Regarding Bar 14 Signal Bar: 2nd push down, selling into the buy zone of a very strong bull leg. What is the valid premise for entering here? Is it 'always in short'? Does 'always in' work in trading ranges? Does Al secretly work for a broker? (joking 😀 )
(same question for Bar 20 SB + possible wedge bottom)
I think I would go short at bar 20, with my stop above 17. I agree with you, I think 14 isn't enough, personally I need a little more confirmation.
Yes - the BTC markups are "always in" trading.
Yes it is - for a scalp. Not a swing! Note the support from the previous day, exhaustive selling. It is aggressive and I wouldn't recommend it for beginners. If you read the text, it clearly says this isn't bulls buying (which is always in based) but shorts taking profit. So there are some "fine points".
That is also why you do not see other buys anywhere nearby. The next action is a short as the bearishness then begins to weaken.
Always-In is swing trading and much less stressful. However, Al does include scalps for special cases. See how, as the trend dissipates more buying is marked vs selling.
Studying many of these can significantly increase trade decision knowledge! Knowing it is marked by Al, you'll start to recognize the similarity of many of the situations. The markings are very specific, and the notes quite detailed.
Good trades to you!
Well, Al specifically says at the beginning of the files that the markings are for swing traders and the always-in direction. Are there other markings at turning points - yes. If you can consistently match anything which is on the daily chart, that is all that is needed. 90%+ is based on Always-In. Understanding what the base function for determining that direction is critical, and Al covers in his video series.

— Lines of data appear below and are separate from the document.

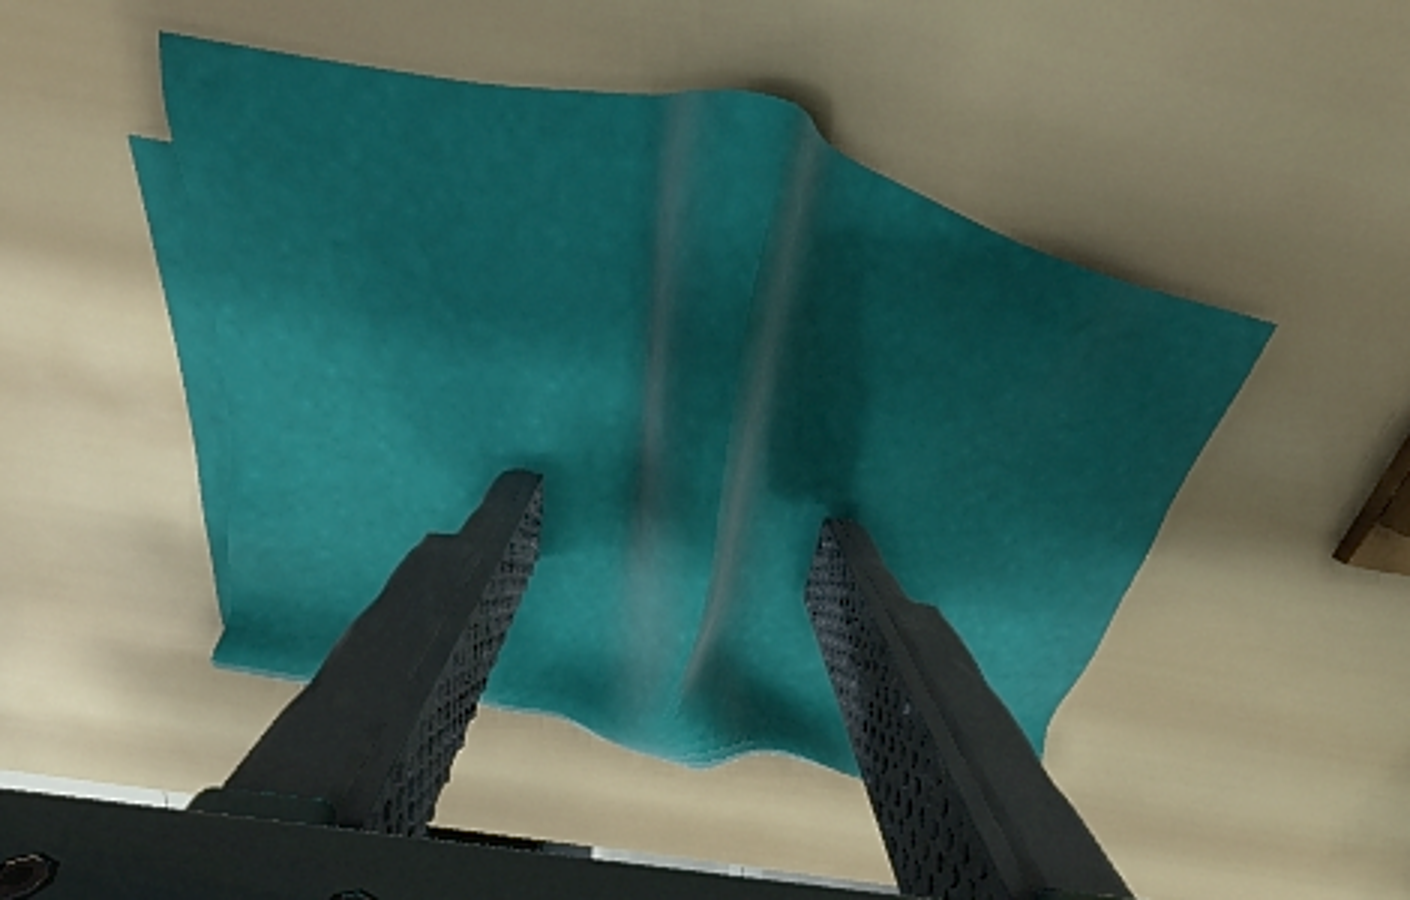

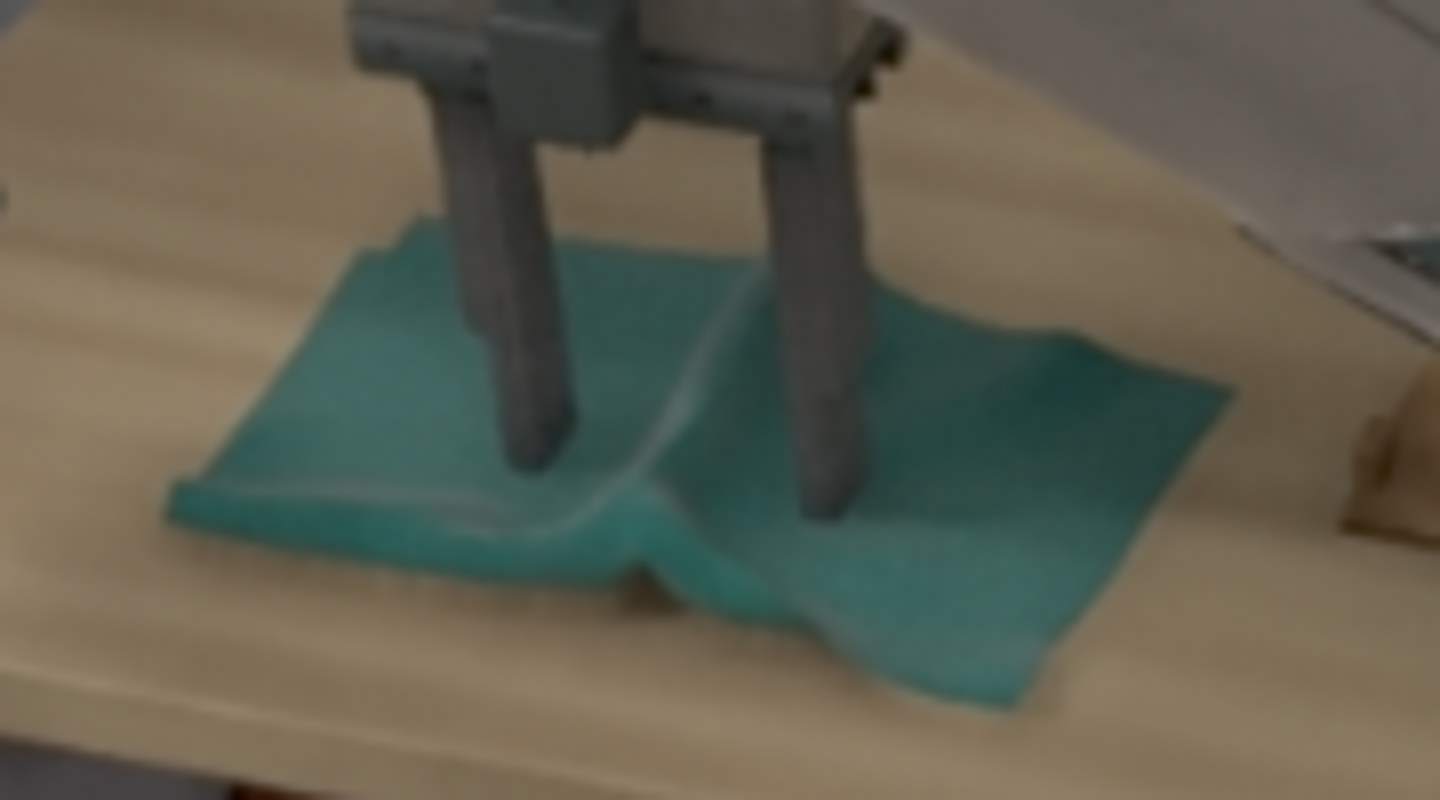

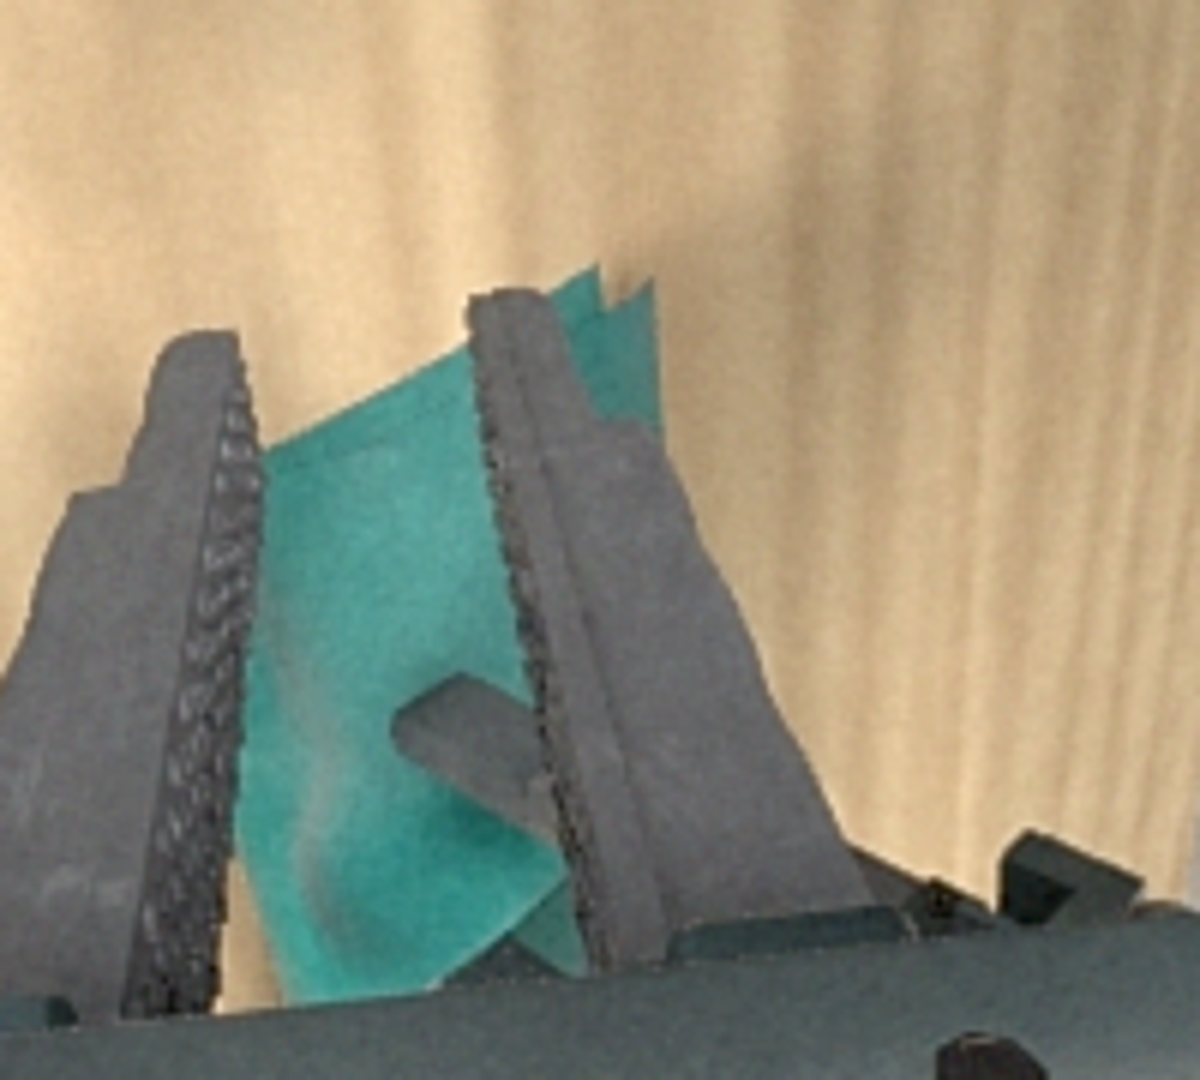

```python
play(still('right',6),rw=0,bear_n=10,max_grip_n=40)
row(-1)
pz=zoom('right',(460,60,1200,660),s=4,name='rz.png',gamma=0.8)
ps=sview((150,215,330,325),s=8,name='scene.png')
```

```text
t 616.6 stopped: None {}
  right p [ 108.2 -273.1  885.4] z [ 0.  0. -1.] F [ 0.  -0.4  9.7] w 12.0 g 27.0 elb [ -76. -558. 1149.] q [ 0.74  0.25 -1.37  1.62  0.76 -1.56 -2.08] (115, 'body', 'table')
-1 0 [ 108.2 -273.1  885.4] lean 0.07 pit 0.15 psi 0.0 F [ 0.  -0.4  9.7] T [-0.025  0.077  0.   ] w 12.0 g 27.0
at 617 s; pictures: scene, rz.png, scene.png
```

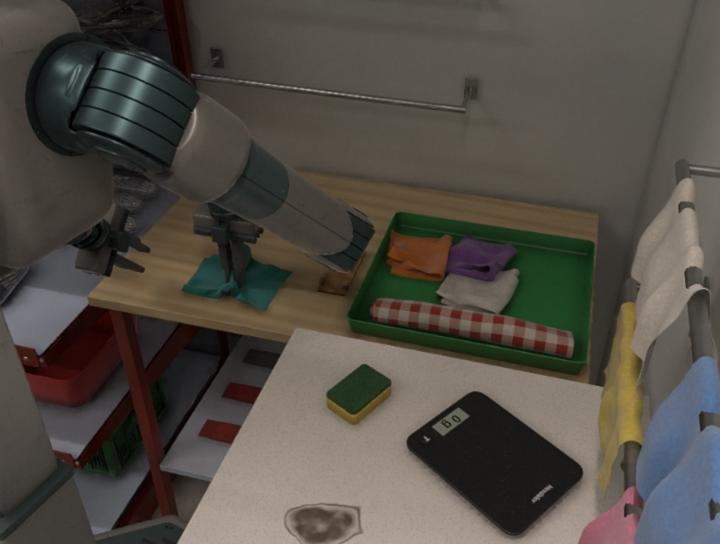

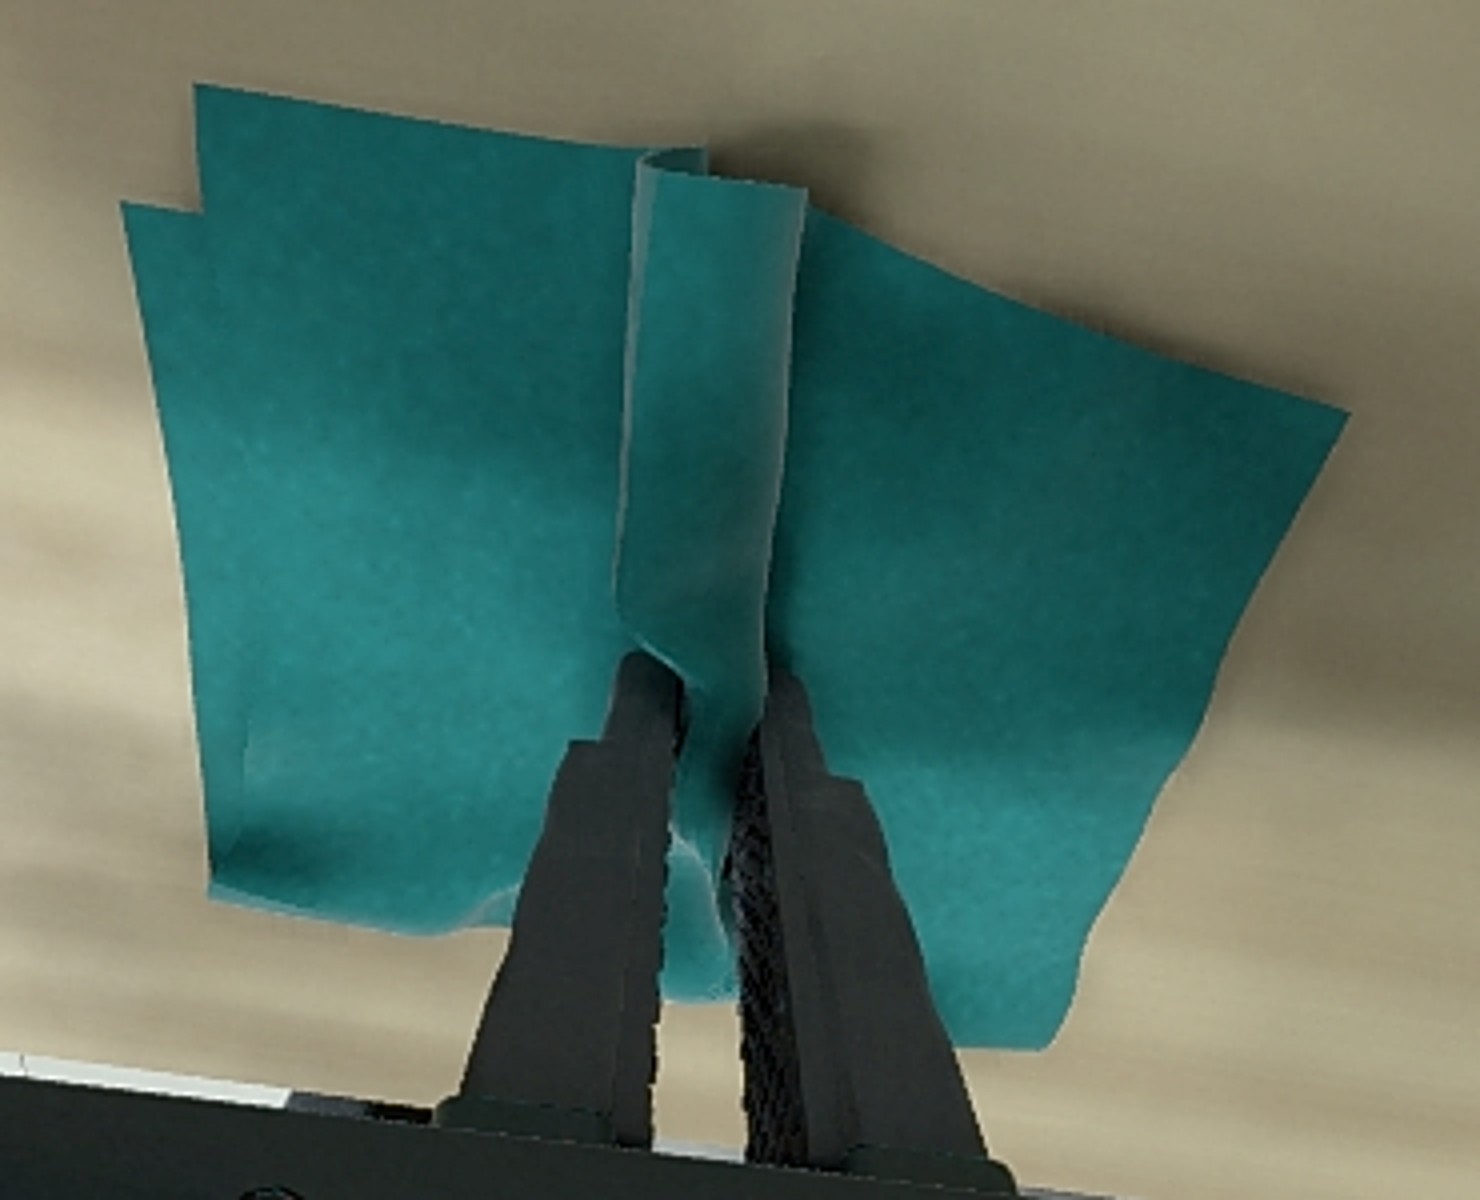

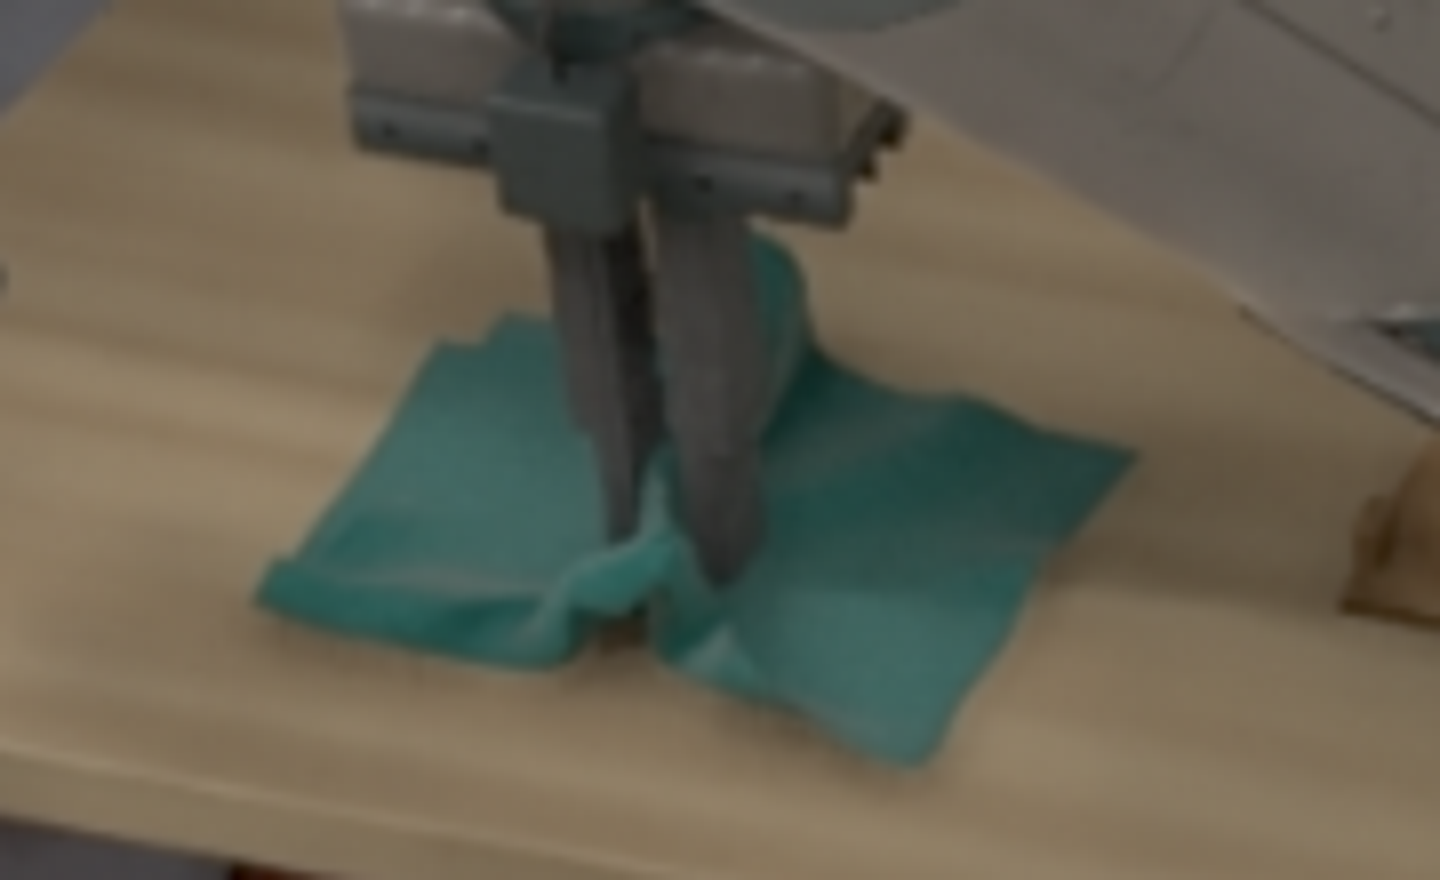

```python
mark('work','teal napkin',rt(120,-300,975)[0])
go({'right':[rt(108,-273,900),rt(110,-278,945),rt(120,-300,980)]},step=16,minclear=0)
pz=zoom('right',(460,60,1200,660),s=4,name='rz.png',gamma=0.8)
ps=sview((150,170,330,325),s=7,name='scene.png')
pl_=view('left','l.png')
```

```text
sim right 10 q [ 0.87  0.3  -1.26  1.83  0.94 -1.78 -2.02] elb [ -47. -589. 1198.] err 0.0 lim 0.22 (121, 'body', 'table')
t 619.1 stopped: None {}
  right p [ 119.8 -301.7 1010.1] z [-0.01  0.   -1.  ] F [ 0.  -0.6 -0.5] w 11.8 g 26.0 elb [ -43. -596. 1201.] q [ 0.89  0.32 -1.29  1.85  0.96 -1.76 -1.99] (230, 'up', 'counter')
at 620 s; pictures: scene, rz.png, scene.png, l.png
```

No, not all swing entries are lower probability, and no you do not need to take everything, especially in the beginning. The MTR is 40% probability because of its definition. However, a breakout is very much a swing trade and probability can be much higher. Al actually and specifically states that beginners should focus on taking the best 1-3 trades in a day. After becoming profitable one can expand. Building skill of pattern application and price movement is the important piece. Some swing entries can be 60% actually and these are areas where both swing and scalp trades can exist at the same time. In older files, Al specifically marked this areas with a "for beginners" designation. Technically that means anyone who isn't profitable. Why? Because risk management becomes even more critical the further one moves from the "for beginners" entries.
However, trading is a business where prices exist "in a fog" most of the time. There are no perfect trades.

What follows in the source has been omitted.